Abdimajid Mohamed Nur, 24, was sentenced to 10 years in prison and ordered to pay nearly $48 million in restitution, by the Department of Justice on Monday.
Feeding Our Future claimed to serve 18 million meals to Minnesota children at more than 30 distribution sites, but investigators found that no meals were served at many of the designated locations, which were “nothing more than parking lots or vacant commercial spaces,” the DOJ wrote.
Instead, Nur received nearly $1 million in fraudulent money and used it to buy jewelry in Dubai, a 2021 Dodge Ram pickup, a 2021 Hyundai Santa Fe and a honeymoon trip to the Maldives.
Nur also used the money to pay for an online college degree at Herzing University and paid $12,000 to a site called PayMeToDoYourHomework.com, per the Minnesota Star Tribune. The DOJ added, “Despite having graduated from Shakopee High School in 2019 with only a 1.75 GPA, Herzing University records show that Nur ‘earned’ his bachelor’s degree in less than three years with a 3.42 GPA.”
In July 2024, Nur pleaded guilty for his role in plotting to bribe a juror with a gift bag stuffed with $120,000 in cash. According to the Department of Justice, Nur gave 31-year-old Ladan Mohamed Ali $200,000 in cash to leave at the juror’s home, but she allegedly only delivered $120,000 and kept $80,000 for herself.

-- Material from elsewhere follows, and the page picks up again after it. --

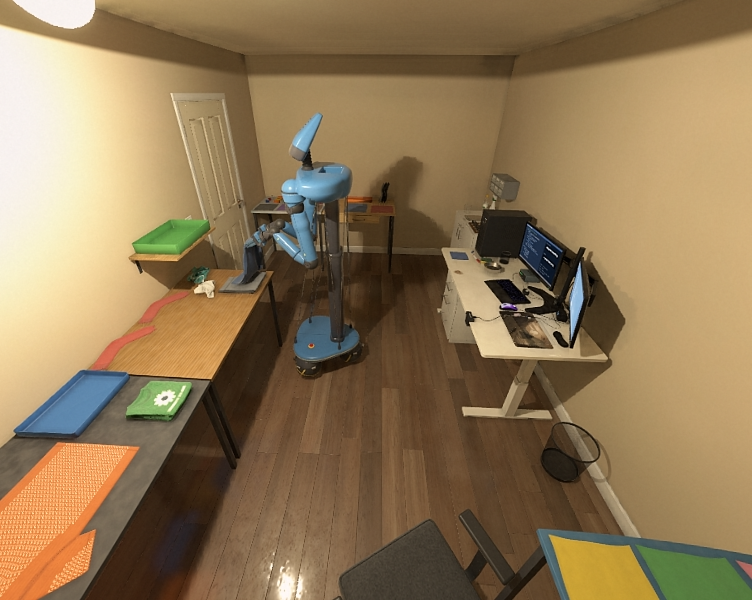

Investigators tracked Somalia-sent money to terror groups
A report by the Rift Valley Institute, an African nonprofit organization, found that around 40% of Somalian households receive remittances from abroad, and in 2023, Somalians living abroad sent $1.7 billion back home, per the Somalian news site Hiiraan. For some context, the Somalian government’s budget in 2023 was around $970 million.
Outside of Africa, the United States is home to the largest number of Somalians, followed by the U.K. and Sweden, per Pew Research Center. Within the U.S., Minnesota has the largest Somalian population of all the states.

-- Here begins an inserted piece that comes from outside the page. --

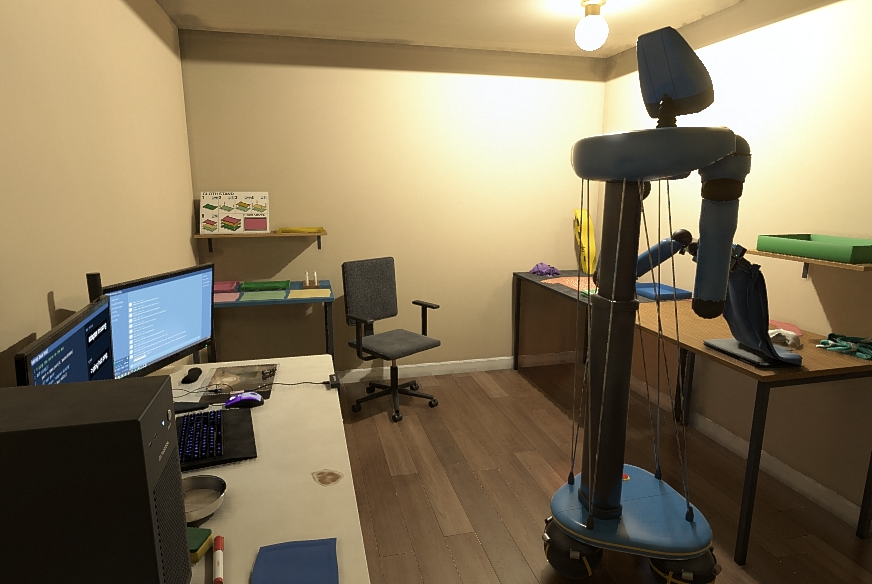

A retired Seattle Police Department detective, who spent 14 years on a federal Joint Terrorism Task Force, told City Journal that his team found Somalis running a “sophisticated money network, spanning from Seattle to Minneapolis, and were routing significant amounts of cash on commercial flights from the Seattle airport to the hawala networks in Somalia.” They found that in one year, one network sent $20 million abroad.
Another former official for the Minneapolis JTTF, told City Journal that he believes money sent back to Somalia is benefitting the terrorist organization Al-Shabaab.
“For every dollar that is transferred from the Twin Cities back to Somalia, Al-Shabaab is ... taking a cut of it,” he said.